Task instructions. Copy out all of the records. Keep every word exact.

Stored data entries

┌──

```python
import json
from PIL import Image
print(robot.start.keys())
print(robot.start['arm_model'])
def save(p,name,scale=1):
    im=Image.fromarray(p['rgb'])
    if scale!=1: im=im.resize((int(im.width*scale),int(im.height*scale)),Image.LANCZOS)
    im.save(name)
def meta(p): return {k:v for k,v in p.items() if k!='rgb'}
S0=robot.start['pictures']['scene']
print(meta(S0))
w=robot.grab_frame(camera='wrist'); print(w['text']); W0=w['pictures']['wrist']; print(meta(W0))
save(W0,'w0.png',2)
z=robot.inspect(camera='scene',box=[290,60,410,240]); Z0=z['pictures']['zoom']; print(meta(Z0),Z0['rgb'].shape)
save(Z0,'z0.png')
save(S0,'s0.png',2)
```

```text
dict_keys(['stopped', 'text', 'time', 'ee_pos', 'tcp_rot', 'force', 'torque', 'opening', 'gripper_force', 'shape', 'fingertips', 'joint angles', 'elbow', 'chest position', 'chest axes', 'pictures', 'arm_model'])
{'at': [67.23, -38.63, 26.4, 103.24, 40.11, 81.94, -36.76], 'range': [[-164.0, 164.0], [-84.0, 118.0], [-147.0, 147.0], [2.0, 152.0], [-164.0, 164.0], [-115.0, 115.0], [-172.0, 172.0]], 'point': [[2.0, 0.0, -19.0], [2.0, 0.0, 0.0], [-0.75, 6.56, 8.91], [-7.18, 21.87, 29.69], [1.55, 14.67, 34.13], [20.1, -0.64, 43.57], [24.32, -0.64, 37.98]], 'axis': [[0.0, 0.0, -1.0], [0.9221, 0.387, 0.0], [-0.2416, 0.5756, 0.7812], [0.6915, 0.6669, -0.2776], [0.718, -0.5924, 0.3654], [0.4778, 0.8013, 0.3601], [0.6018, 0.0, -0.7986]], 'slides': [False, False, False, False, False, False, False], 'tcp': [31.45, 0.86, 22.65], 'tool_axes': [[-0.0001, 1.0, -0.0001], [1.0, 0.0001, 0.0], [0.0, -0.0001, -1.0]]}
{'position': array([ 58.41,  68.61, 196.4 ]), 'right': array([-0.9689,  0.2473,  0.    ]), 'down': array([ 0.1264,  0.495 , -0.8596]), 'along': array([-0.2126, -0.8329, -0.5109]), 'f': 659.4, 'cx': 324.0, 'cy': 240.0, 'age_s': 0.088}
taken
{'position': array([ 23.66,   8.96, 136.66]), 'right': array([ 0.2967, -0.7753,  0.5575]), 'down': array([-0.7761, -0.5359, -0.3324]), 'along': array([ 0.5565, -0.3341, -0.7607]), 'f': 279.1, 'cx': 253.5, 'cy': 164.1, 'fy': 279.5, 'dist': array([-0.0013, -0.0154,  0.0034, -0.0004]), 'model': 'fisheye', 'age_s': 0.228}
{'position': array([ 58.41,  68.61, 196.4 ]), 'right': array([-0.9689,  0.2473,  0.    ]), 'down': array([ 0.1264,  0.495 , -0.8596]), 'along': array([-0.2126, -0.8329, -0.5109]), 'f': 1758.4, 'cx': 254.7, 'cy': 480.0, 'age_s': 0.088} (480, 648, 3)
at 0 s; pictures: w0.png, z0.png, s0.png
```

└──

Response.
```python
import json
from PIL import Image
print(robot.start.keys())
print(robot.start['arm_model'])
def save(p,name,scale=1):
    im=Image.fromarray(p['rgb'])
    if scale!=1: im=im.resize((int(im.width*scale),int(im.height*scale)),Image.LANCZOS)
    im.save(name)
def meta(p): return {k:v for k,v in p.items() if k!='rgb'}
S0=robot.start['pictures']['scene']
print(meta(S0))
w=robot.grab_frame(camera='wrist'); print(w['text']); W0=w['pictures']['wrist']; print(meta(W0))
save(W0,'w0.png',2)
z=robot.inspect(camera='scene',box=[290,60,410,240]); Z0=z['pictures']['zoom']; print(meta(Z0),Z0['rgb'].shape)
save(Z0,'z0.png')
save(S0,'s0.png',2)
```

```text
dict_keys(['stopped', 'text', 'time', 'ee_pos', 'tcp_rot', 'force', 'torque', 'opening', 'gripper_force', 'shape', 'fingertips', 'joint angles', 'elbow', 'chest position', 'chest axes', 'pictures', 'arm_model'])
{'at': [67.23, -38.63, 26.4, 103.24, 40.11, 81.94, -36.76], 'range': [[-164.0, 164.0], [-84.0, 118.0], [-147.0, 147.0], [2.0, 152.0], [-164.0, 164.0], [-115.0, 115.0], [-172.0, 172.0]], 'point': [[2.0, 0.0, -19.0], [2.0, 0.0, 0.0], [-0.75, 6.56, 8.91], [-7.18, 21.87, 29.69], [1.55, 14.67, 34.13], [20.1, -0.64, 43.57], [24.32, -0.64, 37.98]], 'axis': [[0.0, 0.0, -1.0], [0.9221, 0.387, 0.0], [-0.2416, 0.5756, 0.7812], [0.6915, 0.6669, -0.2776], [0.718, -0.5924, 0.3654], [0.4778, 0.8013, 0.3601], [0.6018, 0.0, -0.7986]], 'slides': [False, False, False, False, False, False, False], 'tcp': [31.45, 0.86, 22.65], 'tool_axes': [[-0.0001, 1.0, -0.0001], [1.0, 0.0001, 0.0], [0.0, -0.0001, -1.0]]}
{'position': array([ 58.41,  68.61, 196.4 ]), 'right': array([-0.9689,  0.2473,  0.    ]), 'down': array([ 0.1264,  0.495 , -0.8596]), 'along': array([-0.2126, -0.8329, -0.5109]), 'f': 659.4, 'cx': 324.0, 'cy': 240.0, 'age_s': 0.088}
taken
{'position': array([ 23.66,   8.96, 136.66]), 'right': array([ 0.2967, -0.7753,  0.5575]), 'down': array([-0.7761, -0.5359, -0.3324]), 'along': array([ 0.5565, -0.3341, -0.7607]), 'f': 279.1, 'cx': 253.5, 'cy': 164.1, 'fy': 279.5, 'dist': array([-0.0013, -0.0154,  0.0034, -0.0004]), 'model': 'fisheye', 'age_s': 0.228}
{'position': array([ 58.41,  68.61, 196.4 ]), 'right': array([-0.9689,  0.2473,  0.    ]), 'down': array([ 0.1264,  0.495 , -0.8596]), 'along': array([-0.2126, -0.8329, -0.5109]), 'f': 1758.4, 'cx': 254.7, 'cy': 480.0, 'age_s': 0.088} (480, 648, 3)
at 0 s; pictures: w0.png, z0.png, s0.png
```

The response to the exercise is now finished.